On Tue Oct 19 '10 2:02pm, sanya wrote
-------------------------------------
>>This part I find a bit confusing, perhaps because we're talking about both states and roots. From what I understand, both WSTATE (in $DET) and KSTATE (in $MCQDPT) refer to roots, whereas NSTATE (in $DET) refers to CI states. I assume that when you speak of "no less than 10 states", you are talking about NSTATE in $DET (NSTATE=10 or higher).

>No, no! I was talking about KSTATE. In fact, I see no difference between roots (solutions of CI equations) and states (linear combinations of Slater determinants on optimized orbitals with the corresponding CI coefficients) at CASSCF stage. In MCQDPT, the CI roots included in the effective Hamiltonian are corrected in the second order of perturbation theory (which includes their mixing, reordering, etc.). Therefore, PT-corrected states may go far from the initial CASSCF states (CI roots).

>NSTATE in $DET ($DRT) defines how many states (CI roots) we want to calculate. WSTATE defines the states whose densities are averaged to obtain the optimized orbitals (state-averaged CASSCF). I.e., if you need the ground and lowest excited state, WSTATE(1)=1.,1. NSTATE is always greater or equal to WSTATE. The number of states in the active space is just the number of all possible excitations from occupied active orbitals to unoccupied ones; this number grows dramatically with the size of the active space. The program prints the number of CSFs (for GUGA) or determinants (for ALDET), this equals the number of states in the active space and may range from 4 (for CAS(2,2)) to several millions and even more.
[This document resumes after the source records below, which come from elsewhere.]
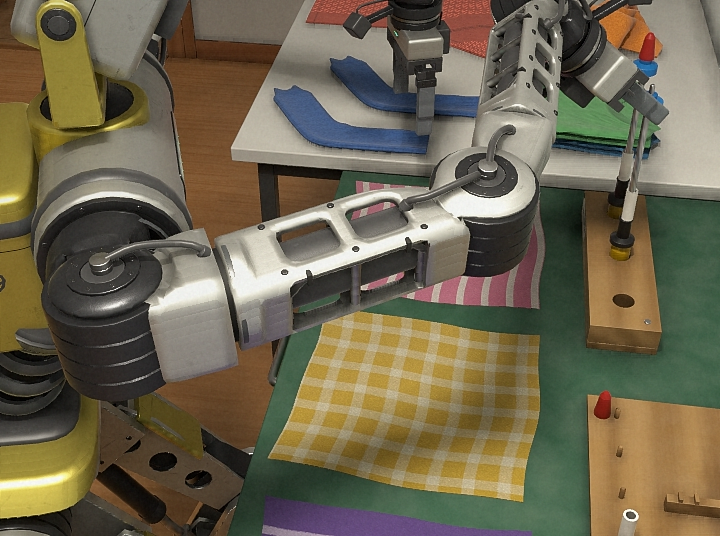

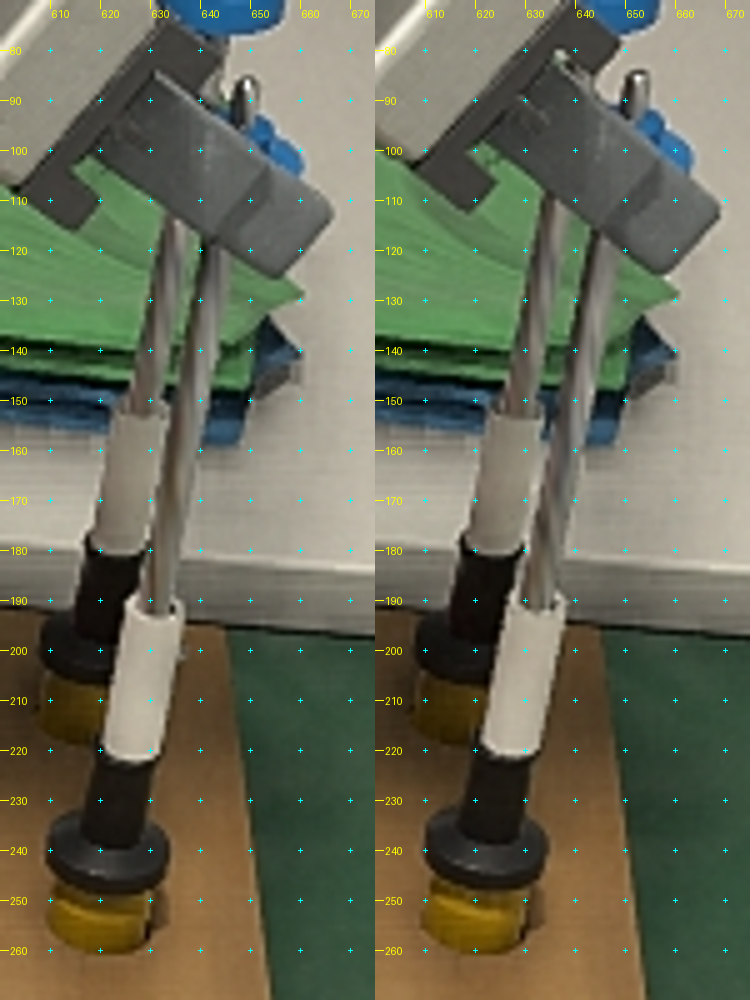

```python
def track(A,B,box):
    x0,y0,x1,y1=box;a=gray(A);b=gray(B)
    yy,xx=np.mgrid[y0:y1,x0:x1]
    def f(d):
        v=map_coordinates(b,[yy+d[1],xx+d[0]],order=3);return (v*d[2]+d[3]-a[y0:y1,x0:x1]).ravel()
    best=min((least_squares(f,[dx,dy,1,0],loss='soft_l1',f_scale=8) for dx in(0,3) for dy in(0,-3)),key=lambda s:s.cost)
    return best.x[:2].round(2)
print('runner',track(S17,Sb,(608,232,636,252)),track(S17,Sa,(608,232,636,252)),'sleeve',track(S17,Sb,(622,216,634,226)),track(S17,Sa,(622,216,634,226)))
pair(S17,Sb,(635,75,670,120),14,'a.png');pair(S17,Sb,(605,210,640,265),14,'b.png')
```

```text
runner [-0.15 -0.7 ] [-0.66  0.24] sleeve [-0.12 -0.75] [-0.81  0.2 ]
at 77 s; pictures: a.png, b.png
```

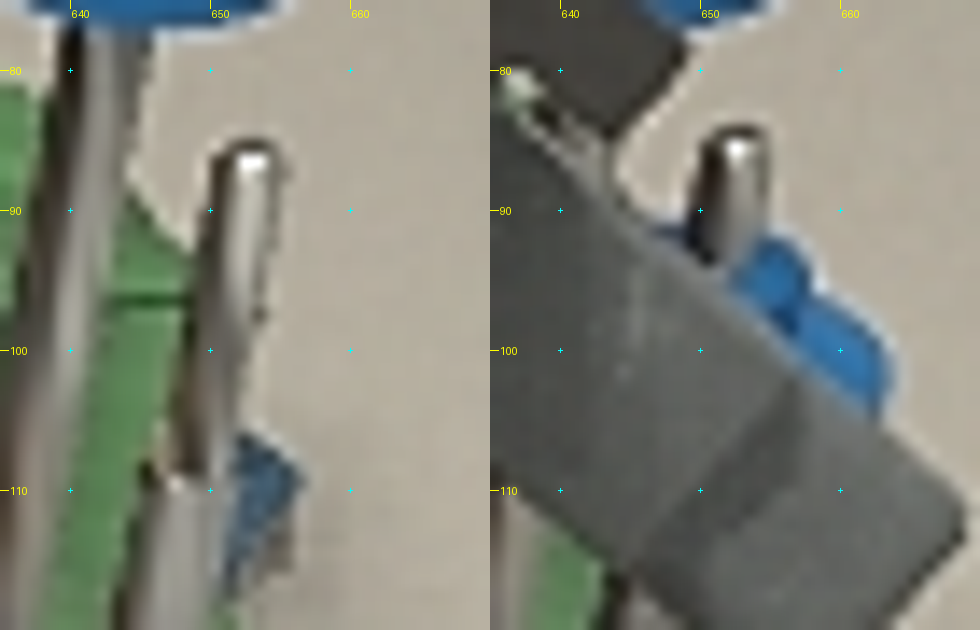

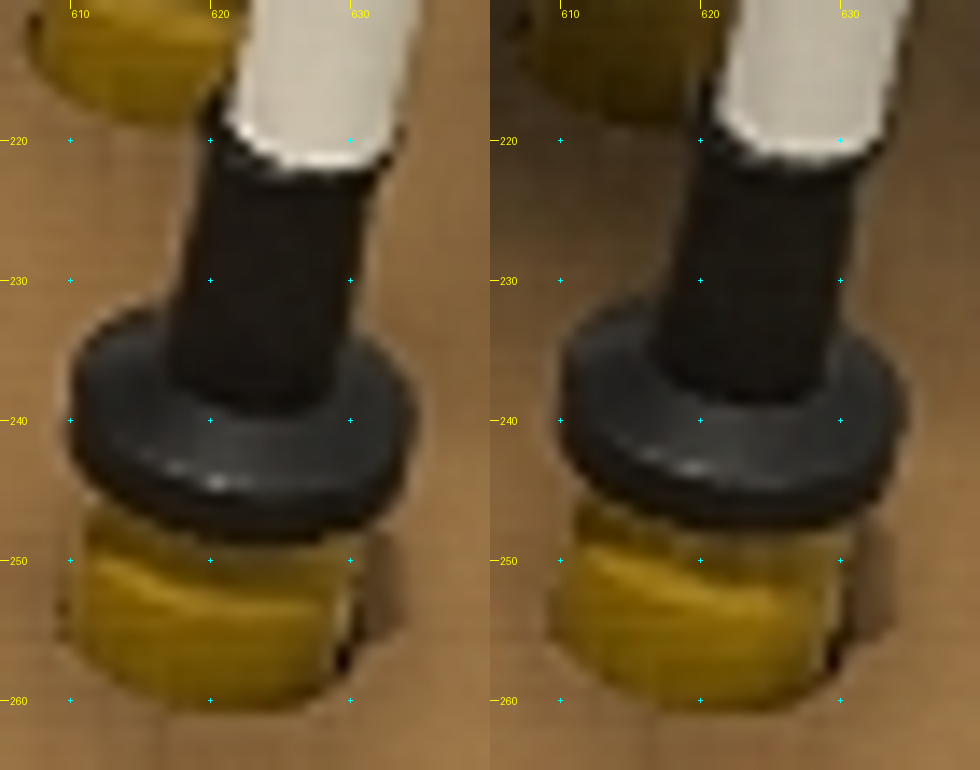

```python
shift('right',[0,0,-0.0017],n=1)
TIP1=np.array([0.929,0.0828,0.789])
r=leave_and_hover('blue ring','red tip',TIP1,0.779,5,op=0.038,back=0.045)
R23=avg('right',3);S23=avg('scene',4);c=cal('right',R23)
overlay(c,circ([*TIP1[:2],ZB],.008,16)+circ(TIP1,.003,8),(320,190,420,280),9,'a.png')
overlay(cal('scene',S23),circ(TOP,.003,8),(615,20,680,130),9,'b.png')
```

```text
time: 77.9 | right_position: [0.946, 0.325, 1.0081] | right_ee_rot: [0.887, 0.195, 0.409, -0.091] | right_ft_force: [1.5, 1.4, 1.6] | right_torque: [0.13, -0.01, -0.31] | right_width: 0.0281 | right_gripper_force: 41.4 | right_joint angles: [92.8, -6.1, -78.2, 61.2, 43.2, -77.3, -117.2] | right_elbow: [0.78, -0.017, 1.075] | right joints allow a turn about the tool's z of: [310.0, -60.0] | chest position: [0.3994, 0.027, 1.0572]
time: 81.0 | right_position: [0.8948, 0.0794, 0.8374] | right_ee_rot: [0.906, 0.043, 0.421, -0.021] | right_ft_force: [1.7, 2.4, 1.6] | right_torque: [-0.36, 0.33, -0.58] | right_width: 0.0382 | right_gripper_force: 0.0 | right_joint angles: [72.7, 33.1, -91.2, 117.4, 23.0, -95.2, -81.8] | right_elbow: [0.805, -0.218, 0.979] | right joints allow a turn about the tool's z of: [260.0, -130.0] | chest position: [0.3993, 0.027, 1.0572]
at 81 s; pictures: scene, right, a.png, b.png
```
>NSTATE from $DET or $DRT as well as WSTATE is not used by MCQDPT routine. MCQDPT uses only optimized orbitals (which depend on both NSTATE and WSTATE). KSTATE defines the effective Hamiltonian (which appears at the MCQDPT stage). It is the size of the effective Hamiltonian that should be large enough to obtain sensible results. For two states (ground and first excited state), it should include no less than 10 states (KSTATE=1,1,1,1,1,1,1,1,1,1).
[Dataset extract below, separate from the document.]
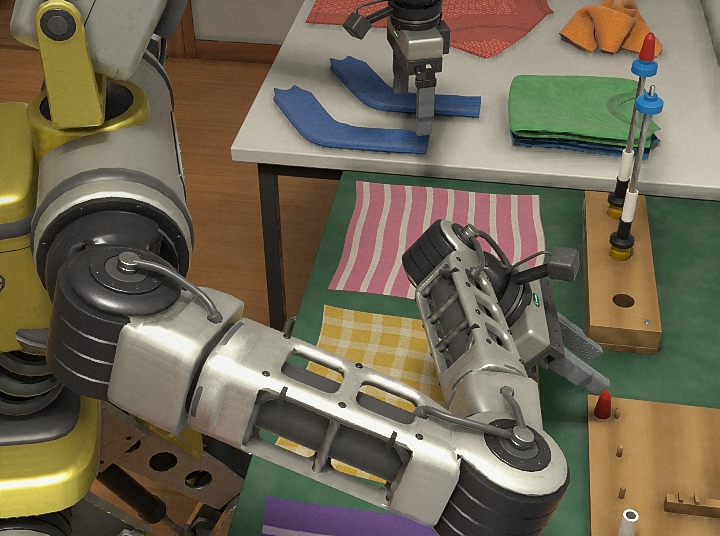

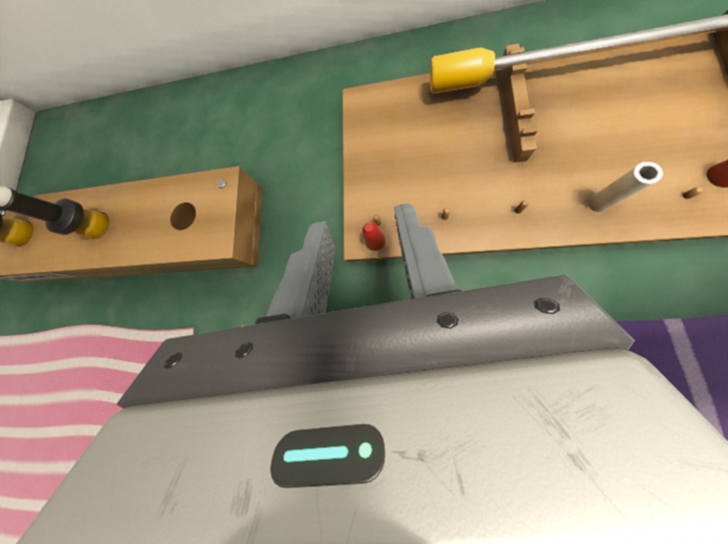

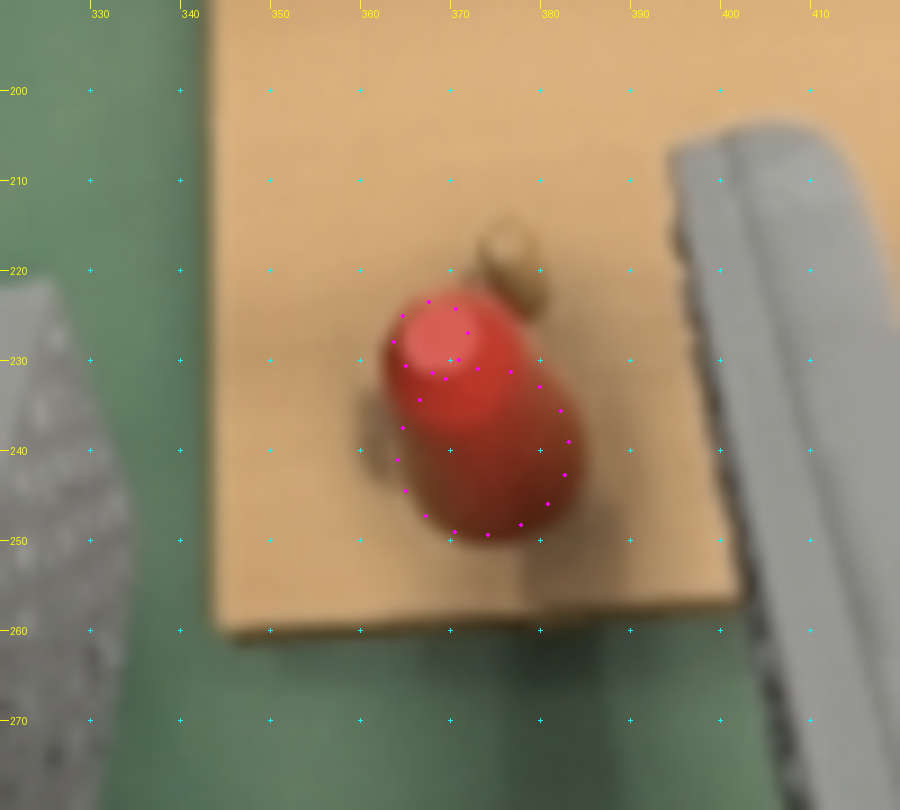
>>Having that said, I would like to provide the following hypothetical case to see if I got the point: the cyclization of hexatriene to cyclohexadiene. This is a 6-electron pericyclic reaction, so CASSCF(6,6) would be a good active space for this. May I ask you to comment on the following input sections which I would use for such a case? (BTW, I do understand that for bigger systems it is better to run the CASSCF part parallel and the MCQDPT part multithreaded in two separate runs).

>CASSCF(6,6) is a minimum active space for this system. If possible, it is advisable to add some extra orbitals (usually, pi) for better description of the active orbitals. Anyway, if you face problems (poor convergence, different starting MOs leading to different CASSCF solutions, some orbitals initially included in the active space being missing after iterations, etc.), first try to expand the active space.

>Some more points about WSTATE. WSTATE(1)=1.,0.,... defines a pure state-specific CASSCF for the ground state. But if you want to perform a state-specific CASSCF for the first excited state, WSTATE(1)=0.,1. may cause problems. In such cases, it is advisable to set WSTATE(1)=0.1,1.0 to perform an "almost state-specific" CASSCF for the excited state (and, correspondingly, WSTATE(1)=1.0,0.1 for the ground state for consistency). But state-averaged CASSCF (WSTATE(1)=1.,1.) is better.

>How many states should be included in WSTATE, is also not so evident. In some cases, CASSCF is not a good approximation. The order of roots may be not quite correct. If all the necessary states are included in the effective Hamiltonian, they'll be corrected by MCQDPT and go into their places. But if some of them are not included in WSTATE (say, the necessary state is #7 and WSTATE included only 4 lowest states), their density is not taken into account in orbital optimization, and these states just fall out of the active space. No state -- nothing to correct. So, for the first run, set NSTATE certainly larger than you'll need in all further calculations (say, 10 instead of 5) and look at all the CI roots. Probably, the state you need is higher than you expect. In further runs, you may set NSTATE as necessary.